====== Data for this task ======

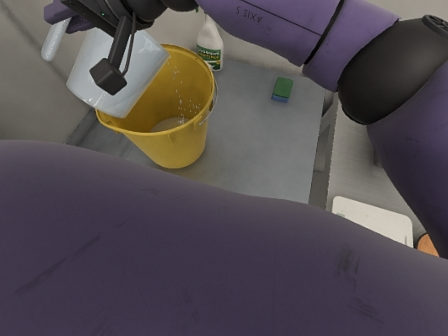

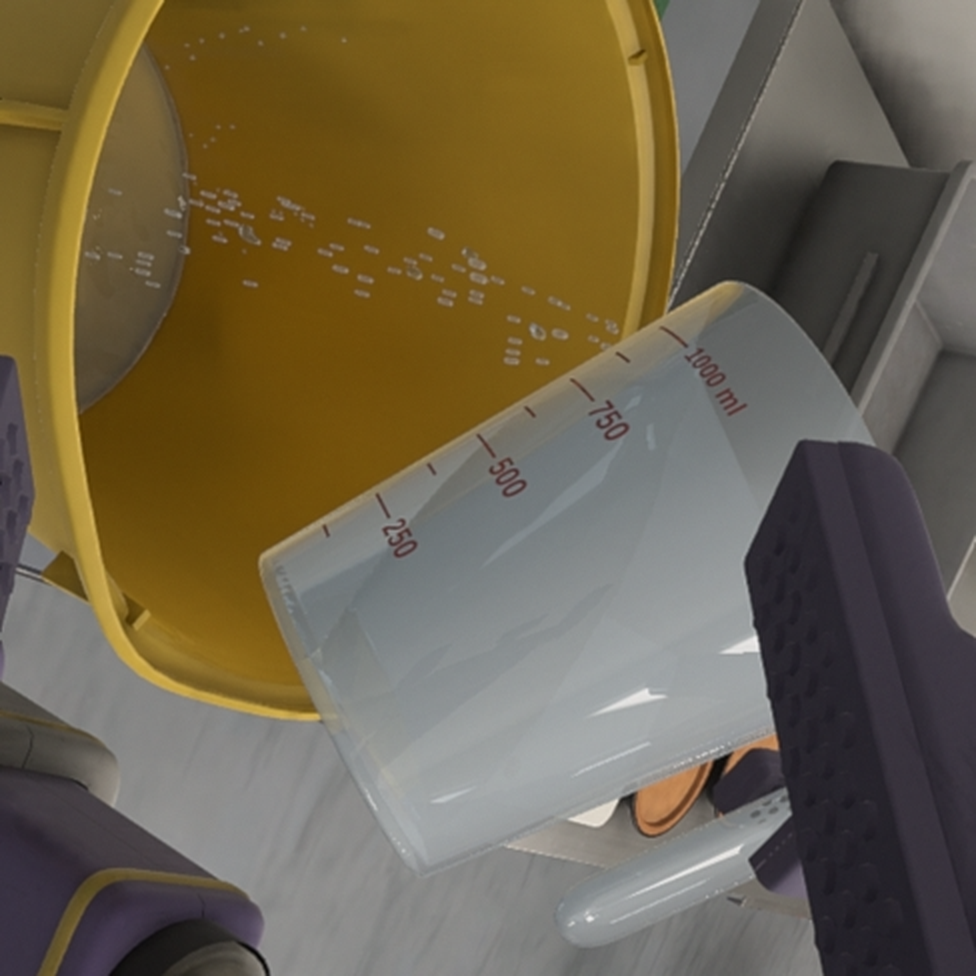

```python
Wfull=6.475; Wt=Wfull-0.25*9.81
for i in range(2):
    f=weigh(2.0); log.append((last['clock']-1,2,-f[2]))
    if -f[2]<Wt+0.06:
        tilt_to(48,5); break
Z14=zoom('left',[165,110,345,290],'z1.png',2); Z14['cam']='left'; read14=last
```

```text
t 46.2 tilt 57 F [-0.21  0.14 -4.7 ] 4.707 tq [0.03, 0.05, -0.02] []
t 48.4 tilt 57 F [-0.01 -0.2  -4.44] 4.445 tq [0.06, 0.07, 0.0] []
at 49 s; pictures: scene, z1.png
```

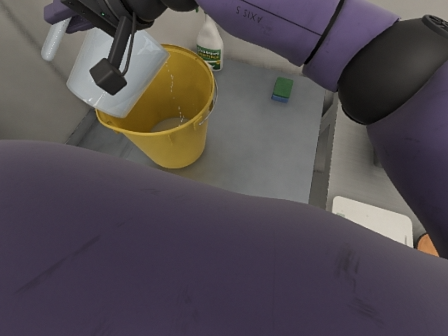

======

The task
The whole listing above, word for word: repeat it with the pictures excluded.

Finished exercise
```python
Wfull=6.475; Wt=Wfull-0.25*9.81
for i in range(2):
    f=weigh(2.0); log.append((last['clock']-1,2,-f[2]))
    if -f[2]<Wt+0.06:
        tilt_to(48,5); break
Z14=zoom('left',[165,110,345,290],'z1.png',2); Z14['cam']='left'; read14=last
```

```text
t 46.2 tilt 57 F [-0.21  0.14 -4.7 ] 4.707 tq [0.03, 0.05, -0.02] []
t 48.4 tilt 57 F [-0.01 -0.2  -4.44] 4.445 tq [0.06, 0.07, 0.0] []
at 49 s; pictures: scene, z1.png
```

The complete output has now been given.